Sotto il profilo iconografico va rilevato che – mentre le scene dei primi sette riquadri sono riportate dalla Legenda aurea - in nessuna fonte agiografica si trova traccia dell'episodio raffigurato nell'ultimo, in cui la santa trasportata in cielo appare nell'atteggiamento di una figura seduta con la destra benedicente e la sinistra che regge una croce mentre gli angeli che la trasportano hanno le braccia coperte da bende in segno di rispetto alla maniera greca.
22. S. Pietro.
23. Nella volta a botte della cappella absidale: Cristo Pantocratore con due angeli.

 
Note:

(1) L'origine del tema va rintracciata in un'area culturale buddistico-persiano-islamica.
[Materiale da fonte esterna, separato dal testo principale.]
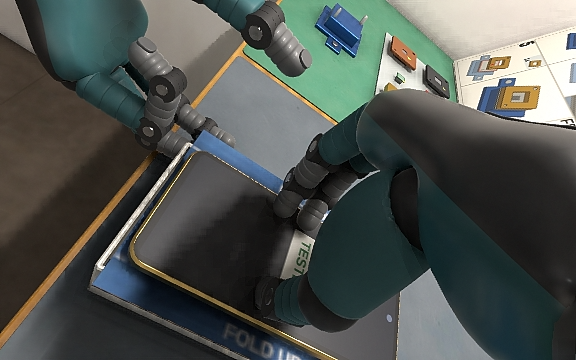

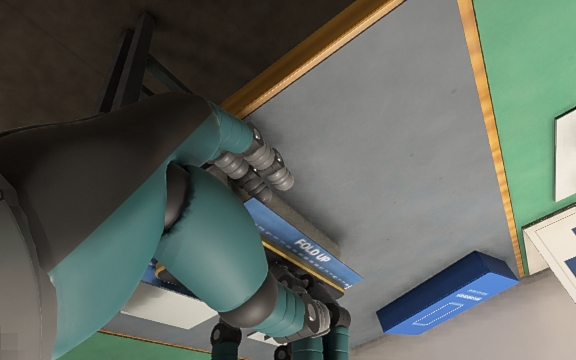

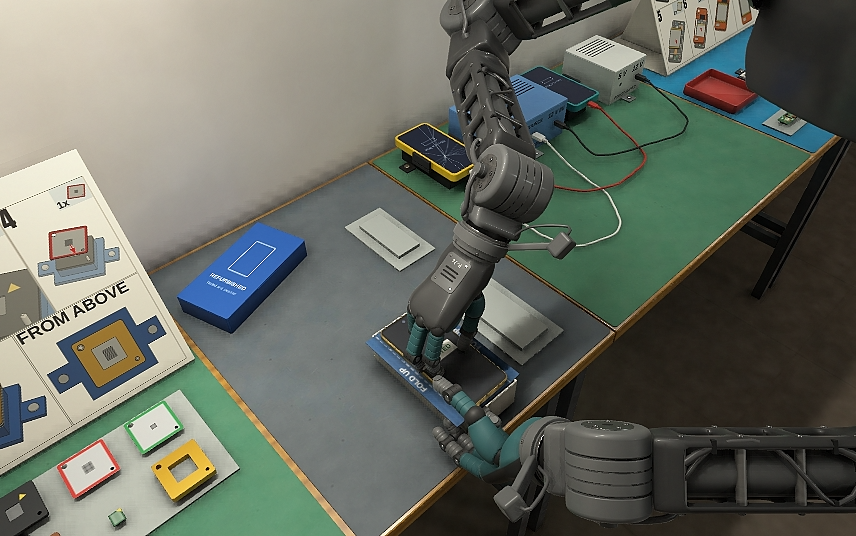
La sua diffusione in Italia fu mediata ο dai francescani, che avevano un loro centro a Pechino, o dai rapporti tra la corte di Federico II e il mondo culturale arabo, anche con il movimento ascetico musulmano sufita, in cui confluirono specifici elementi buddisti.
(2) I gigli compaiono anche sullo stemma angioino, alla cui epoca – successivamente al loro avvento al potere nel 1266 dopo la battaglia di Benevento – altri autori riferiscono l'affresco.
(3) La crocefissione del santo ad un albero a forcella anzichè alla caratteristica croce ad X che porta il suo nome è piuttosto anomala in ambito italiano mentre si ritrova più frequentemente in alcune miniature tedesche del XIII secolo.